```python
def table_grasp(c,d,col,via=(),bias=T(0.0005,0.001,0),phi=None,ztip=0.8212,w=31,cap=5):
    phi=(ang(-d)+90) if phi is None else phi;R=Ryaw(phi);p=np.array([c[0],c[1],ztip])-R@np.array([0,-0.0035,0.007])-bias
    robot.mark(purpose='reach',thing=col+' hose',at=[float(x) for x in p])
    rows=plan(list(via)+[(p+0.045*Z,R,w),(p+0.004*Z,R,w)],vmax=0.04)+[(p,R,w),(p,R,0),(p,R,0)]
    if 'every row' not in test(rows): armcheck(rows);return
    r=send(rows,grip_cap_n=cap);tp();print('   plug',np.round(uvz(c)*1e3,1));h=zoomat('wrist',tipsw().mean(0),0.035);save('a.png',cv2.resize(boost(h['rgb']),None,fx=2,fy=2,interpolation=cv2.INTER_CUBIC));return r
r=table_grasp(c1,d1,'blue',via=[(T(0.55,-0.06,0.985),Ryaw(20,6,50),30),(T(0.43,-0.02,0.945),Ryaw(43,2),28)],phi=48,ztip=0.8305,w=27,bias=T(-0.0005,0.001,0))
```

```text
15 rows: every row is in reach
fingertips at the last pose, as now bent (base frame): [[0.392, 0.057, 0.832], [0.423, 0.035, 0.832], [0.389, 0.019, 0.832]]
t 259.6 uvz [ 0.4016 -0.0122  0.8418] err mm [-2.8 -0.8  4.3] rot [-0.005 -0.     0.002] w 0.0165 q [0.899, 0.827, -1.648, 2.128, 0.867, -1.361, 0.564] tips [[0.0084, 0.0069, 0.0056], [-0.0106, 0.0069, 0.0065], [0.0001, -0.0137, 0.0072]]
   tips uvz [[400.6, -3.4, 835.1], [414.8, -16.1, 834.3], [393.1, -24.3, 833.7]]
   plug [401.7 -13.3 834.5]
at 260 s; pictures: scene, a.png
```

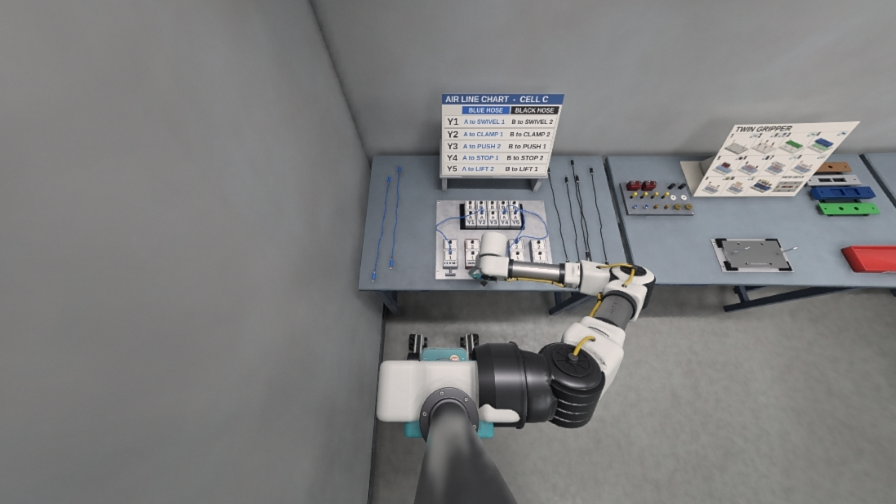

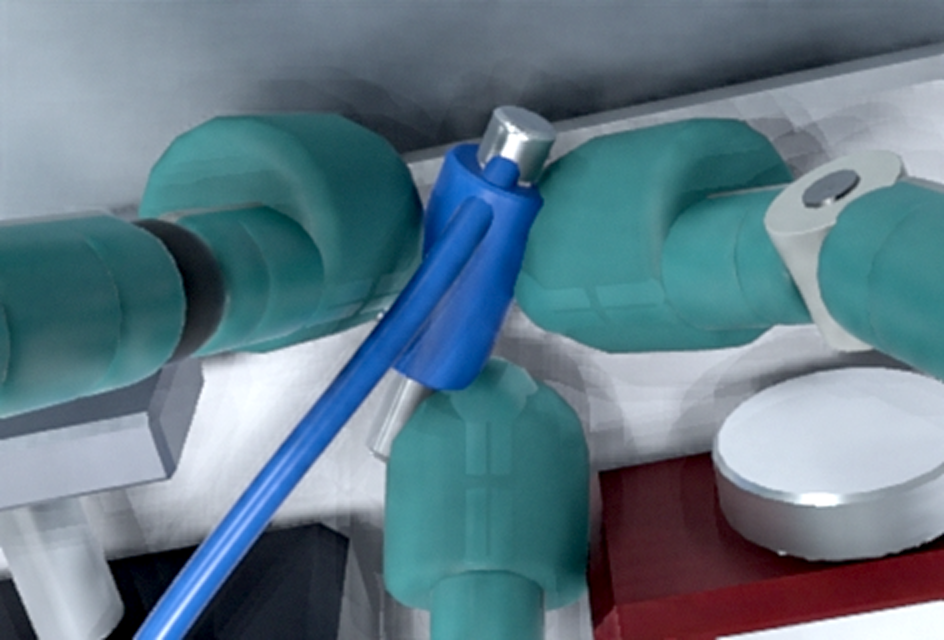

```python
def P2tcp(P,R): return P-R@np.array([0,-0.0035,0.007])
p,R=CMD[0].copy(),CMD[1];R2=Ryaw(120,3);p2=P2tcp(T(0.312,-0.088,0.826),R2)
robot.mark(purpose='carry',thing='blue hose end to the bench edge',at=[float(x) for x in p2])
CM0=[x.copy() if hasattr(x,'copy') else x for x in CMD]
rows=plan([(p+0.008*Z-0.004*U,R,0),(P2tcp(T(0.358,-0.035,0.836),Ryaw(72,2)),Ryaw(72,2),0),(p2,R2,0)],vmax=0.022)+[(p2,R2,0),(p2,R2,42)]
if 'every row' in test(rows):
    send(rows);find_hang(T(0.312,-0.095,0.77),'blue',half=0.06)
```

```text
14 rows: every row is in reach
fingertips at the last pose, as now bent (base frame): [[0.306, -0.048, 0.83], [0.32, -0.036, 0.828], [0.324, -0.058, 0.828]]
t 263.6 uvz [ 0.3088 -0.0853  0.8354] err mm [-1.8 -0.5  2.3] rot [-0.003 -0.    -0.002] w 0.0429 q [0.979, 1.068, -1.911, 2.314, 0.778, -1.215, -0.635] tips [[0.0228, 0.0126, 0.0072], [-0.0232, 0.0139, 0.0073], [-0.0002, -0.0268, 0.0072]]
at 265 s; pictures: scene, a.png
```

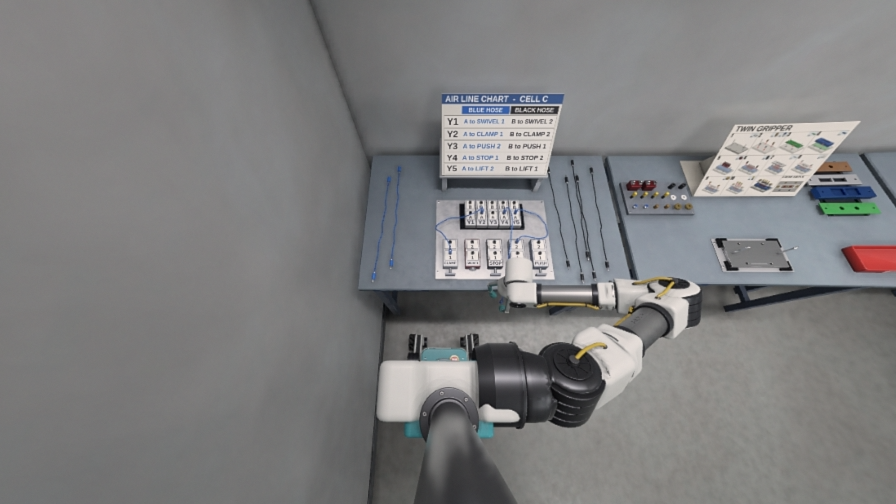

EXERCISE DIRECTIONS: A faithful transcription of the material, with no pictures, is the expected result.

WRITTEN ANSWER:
```python
def table_grasp(c,d,col,via=(),bias=T(0.0005,0.001,0),phi=None,ztip=0.8212,w=31,cap=5):
    phi=(ang(-d)+90) if phi is None else phi;R=Ryaw(phi);p=np.array([c[0],c[1],ztip])-R@np.array([0,-0.0035,0.007])-bias
    robot.mark(purpose='reach',thing=col+' hose',at=[float(x) for x in p])
    rows=plan(list(via)+[(p+0.045*Z,R,w),(p+0.004*Z,R,w)],vmax=0.04)+[(p,R,w),(p,R,0),(p,R,0)]
    if 'every row' not in test(rows): armcheck(rows);return
    r=send(rows,grip_cap_n=cap);tp();print('   plug',np.round(uvz(c)*1e3,1));h=zoomat('wrist',tipsw().mean(0),0.035);save('a.png',cv2.resize(boost(h['rgb']),None,fx=2,fy=2,interpolation=cv2.INTER_CUBIC));return r
r=table_grasp(c1,d1,'blue',via=[(T(0.55,-0.06,0.985),Ryaw(20,6,50),30),(T(0.43,-0.02,0.945),Ryaw(43,2),28)],phi=48,ztip=0.8305,w=27,bias=T(-0.0005,0.001,0))
```

```text
15 rows: every row is in reach
fingertips at the last pose, as now bent (base frame): [[0.392, 0.057, 0.832], [0.423, 0.035, 0.832], [0.389, 0.019, 0.832]]
t 259.6 uvz [ 0.4016 -0.0122  0.8418] err mm [-2.8 -0.8  4.3] rot [-0.005 -0.     0.002] w 0.0165 q [0.899, 0.827, -1.648, 2.128, 0.867, -1.361, 0.564] tips [[0.0084, 0.0069, 0.0056], [-0.0106, 0.0069, 0.0065], [0.0001, -0.0137, 0.0072]]
   tips uvz [[400.6, -3.4, 835.1], [414.8, -16.1, 834.3], [393.1, -24.3, 833.7]]
   plug [401.7 -13.3 834.5]
at 260 s; pictures: scene, a.png
```



```python
def P2tcp(P,R): return P-R@np.array([0,-0.0035,0.007])
p,R=CMD[0].copy(),CMD[1];R2=Ryaw(120,3);p2=P2tcp(T(0.312,-0.088,0.826),R2)
robot.mark(purpose='carry',thing='blue hose end to the bench edge',at=[float(x) for x in p2])
CM0=[x.copy() if hasattr(x,'copy') else x for x in CMD]
rows=plan([(p+0.008*Z-0.004*U,R,0),(P2tcp(T(0.358,-0.035,0.836),Ryaw(72,2)),Ryaw(72,2),0),(p2,R2,0)],vmax=0.022)+[(p2,R2,0),(p2,R2,42)]
if 'every row' in test(rows):
    send(rows);find_hang(T(0.312,-0.095,0.77),'blue',half=0.06)
```

```text
14 rows: every row is in reach
fingertips at the last pose, as now bent (base frame): [[0.306, -0.048, 0.83], [0.32, -0.036, 0.828], [0.324, -0.058, 0.828]]
t 263.6 uvz [ 0.3088 -0.0853  0.8354] err mm [-1.8 -0.5  2.3] rot [-0.003 -0.    -0.002] w 0.0429 q [0.979, 1.068, -1.911, 2.314, 0.778, -1.215, -0.635] tips [[0.0228, 0.0126, 0.0072], [-0.0232, 0.0139, 0.0073], [-0.0002, -0.0268, 0.0072]]
at 265 s; pictures: scene, a.png
```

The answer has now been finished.